Ubiquitin-specific protease 15 interacts directly with the HSV-1 alkaline nuclease and facilitates viral recombination and replication fork stability.

Herpes simplex virus type 1 replicates in the nucleus of the host cell and utilizes many cellular proteins to facilitate DNA replication. HSV-1 DNA replication is closely linked with homologous recombination, and HSV-1 encodes a two-subunit recombinase consisting of an exonuclease (UL12) and a single-strand DNA-binding protein (ICP8).
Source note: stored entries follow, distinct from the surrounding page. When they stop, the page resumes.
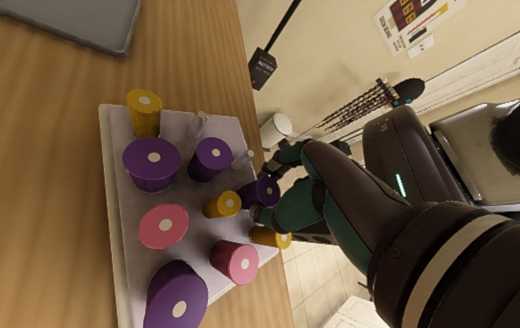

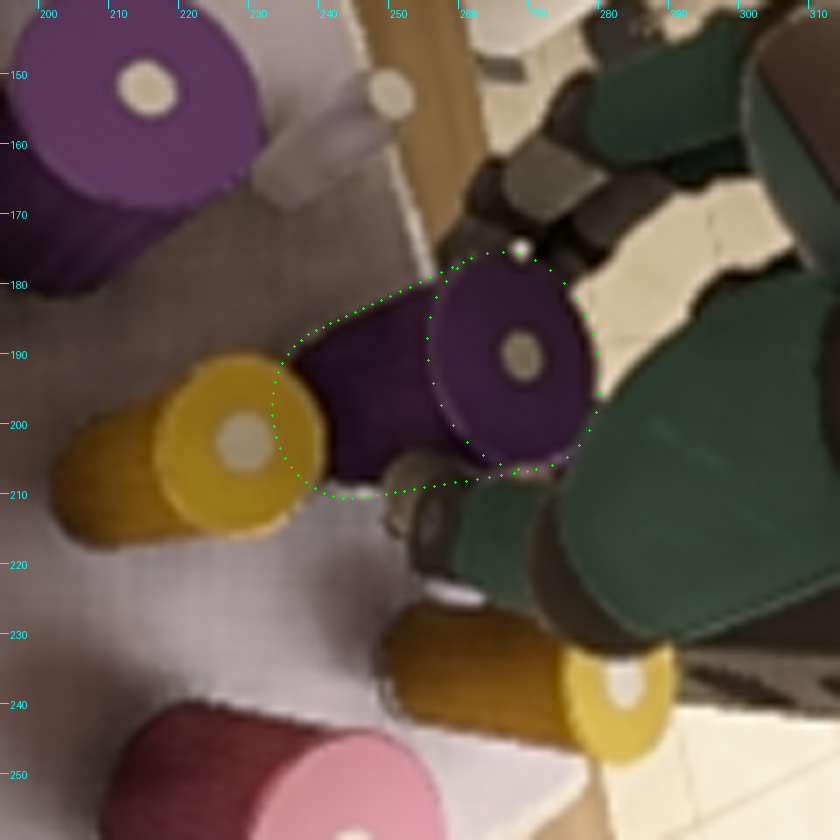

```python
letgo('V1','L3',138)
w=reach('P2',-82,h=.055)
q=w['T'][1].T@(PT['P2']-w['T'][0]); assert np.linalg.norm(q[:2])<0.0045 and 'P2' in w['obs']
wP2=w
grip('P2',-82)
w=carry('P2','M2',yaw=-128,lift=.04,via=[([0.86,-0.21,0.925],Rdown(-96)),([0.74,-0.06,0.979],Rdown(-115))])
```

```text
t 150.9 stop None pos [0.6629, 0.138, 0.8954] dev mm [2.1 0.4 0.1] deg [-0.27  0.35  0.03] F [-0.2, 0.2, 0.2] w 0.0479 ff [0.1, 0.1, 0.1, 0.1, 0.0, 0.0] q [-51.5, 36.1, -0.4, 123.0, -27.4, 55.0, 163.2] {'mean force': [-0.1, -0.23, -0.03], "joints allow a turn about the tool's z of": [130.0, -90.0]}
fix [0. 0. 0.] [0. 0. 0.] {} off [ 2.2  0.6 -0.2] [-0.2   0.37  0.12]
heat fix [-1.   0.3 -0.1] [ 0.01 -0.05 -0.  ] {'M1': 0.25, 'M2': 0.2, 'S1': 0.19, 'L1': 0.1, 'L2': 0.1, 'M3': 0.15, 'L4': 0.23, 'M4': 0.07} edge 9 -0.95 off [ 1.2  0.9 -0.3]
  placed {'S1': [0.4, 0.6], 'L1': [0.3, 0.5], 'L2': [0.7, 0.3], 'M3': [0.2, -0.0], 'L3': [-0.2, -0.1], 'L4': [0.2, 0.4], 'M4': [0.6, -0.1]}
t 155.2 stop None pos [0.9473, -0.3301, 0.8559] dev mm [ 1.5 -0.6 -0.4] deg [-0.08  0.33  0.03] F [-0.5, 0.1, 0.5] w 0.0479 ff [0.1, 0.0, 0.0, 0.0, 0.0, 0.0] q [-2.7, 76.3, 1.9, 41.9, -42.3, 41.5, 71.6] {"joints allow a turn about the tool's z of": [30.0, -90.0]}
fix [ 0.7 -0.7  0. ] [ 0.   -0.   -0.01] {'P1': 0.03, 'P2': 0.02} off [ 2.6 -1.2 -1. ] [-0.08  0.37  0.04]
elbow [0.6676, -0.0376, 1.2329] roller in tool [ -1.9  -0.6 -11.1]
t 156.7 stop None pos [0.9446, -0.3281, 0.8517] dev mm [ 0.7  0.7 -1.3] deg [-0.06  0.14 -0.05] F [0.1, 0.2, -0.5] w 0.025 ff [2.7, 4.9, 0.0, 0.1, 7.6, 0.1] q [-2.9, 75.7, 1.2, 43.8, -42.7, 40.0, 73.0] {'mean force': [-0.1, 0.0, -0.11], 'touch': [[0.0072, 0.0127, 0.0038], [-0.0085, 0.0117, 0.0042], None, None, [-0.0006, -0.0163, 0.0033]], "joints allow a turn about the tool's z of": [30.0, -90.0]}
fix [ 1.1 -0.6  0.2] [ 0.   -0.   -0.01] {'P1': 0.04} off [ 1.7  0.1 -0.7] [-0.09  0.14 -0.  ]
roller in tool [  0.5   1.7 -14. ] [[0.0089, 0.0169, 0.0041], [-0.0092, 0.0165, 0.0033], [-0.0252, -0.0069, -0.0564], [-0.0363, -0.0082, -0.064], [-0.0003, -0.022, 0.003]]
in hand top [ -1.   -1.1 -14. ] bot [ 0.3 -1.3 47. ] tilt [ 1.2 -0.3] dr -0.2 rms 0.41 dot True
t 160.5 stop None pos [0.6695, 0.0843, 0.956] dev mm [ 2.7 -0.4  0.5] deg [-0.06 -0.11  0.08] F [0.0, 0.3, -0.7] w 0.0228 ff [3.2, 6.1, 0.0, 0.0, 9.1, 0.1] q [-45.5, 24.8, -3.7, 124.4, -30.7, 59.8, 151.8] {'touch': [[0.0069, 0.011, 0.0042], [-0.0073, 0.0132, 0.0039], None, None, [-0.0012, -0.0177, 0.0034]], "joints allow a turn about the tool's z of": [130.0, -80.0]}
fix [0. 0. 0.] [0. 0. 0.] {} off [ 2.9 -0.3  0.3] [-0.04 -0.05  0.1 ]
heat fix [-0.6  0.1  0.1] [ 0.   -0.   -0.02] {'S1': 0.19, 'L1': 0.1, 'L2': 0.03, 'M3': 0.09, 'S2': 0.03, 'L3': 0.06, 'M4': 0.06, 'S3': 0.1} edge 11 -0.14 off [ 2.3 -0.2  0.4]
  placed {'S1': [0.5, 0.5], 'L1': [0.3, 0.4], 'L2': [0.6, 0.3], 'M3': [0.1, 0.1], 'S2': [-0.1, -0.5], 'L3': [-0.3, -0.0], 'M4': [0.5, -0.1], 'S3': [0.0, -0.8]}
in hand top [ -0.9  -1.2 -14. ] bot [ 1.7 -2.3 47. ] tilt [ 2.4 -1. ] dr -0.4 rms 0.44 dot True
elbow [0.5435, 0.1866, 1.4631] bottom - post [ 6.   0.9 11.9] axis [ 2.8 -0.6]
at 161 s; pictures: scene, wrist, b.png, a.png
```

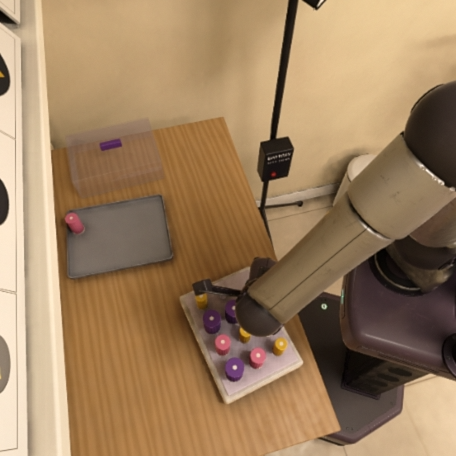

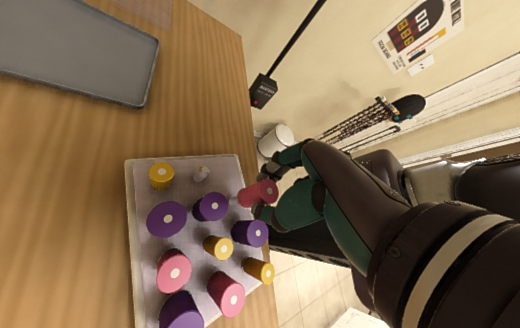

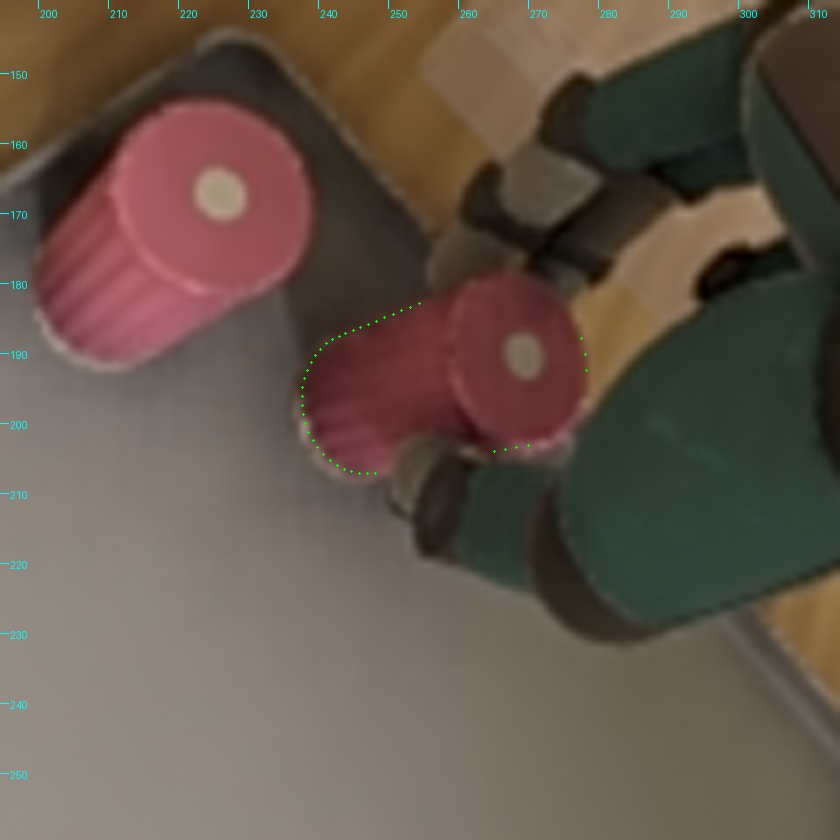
We identified the cellular deubiquitinating enzyme USP15 as a new UL12-binding partner. USP15 is one of the most enriched proteins on viral DNA and has recently been implicated in regulating cellular homologous recombination. Utilizing isolation of proteins on nascent DNA (iPOND) to compare the proteins on wild-type and UL12-deficient viruses, we observed that USP15 is not recruited to newly replicated DNA in the absence of UL12. We also observed that UL12 and USP15 interact directly in vitro using purified proteins. Together, these data suggest that UL12 directly recruits USP15 to viral DNA. UL12 stimulates a type of homology-directed repair called single-strand annealing (SSA). We generated a USP15 knockout cell line with an integrated GFP-based SSA reporter and observed that UL12 and USP15 both contribute to the maximal induction of SSA. In addition to the reporter cell line, there is a 10-fold reduction in the frequency of marker rescue, and individual replication forks move slower in the absence of USP15. These data support a role for USP15 in facilitating recombination during the virus life cycle and the maintenance of replication fork stability.IMPORTANCEHSV-1 is a ubiquitous pathogen in the global population that causes lifelong latent infection with sporadic reactivation in the host. It has long been appreciated that HSV-1 DNA replication exhibits high rates of recombination and is linked to the host DNA damage response. In this study, we show a novel interaction between UL12, a member of the HSV recombinase, and the deubiquitinating host enzyme USP15. We show that USP15 physically interacts with UL12 and is required for UL12 to maximally stimulate recombination. In the absence of USP15, we also observe an overall reduction in virus growth. This work demonstrated that host proteins facilitate viral-induced recombination. The interaction of USP15 with UL12 represents a potential target for intervention against HSV-1 infection and associated disease.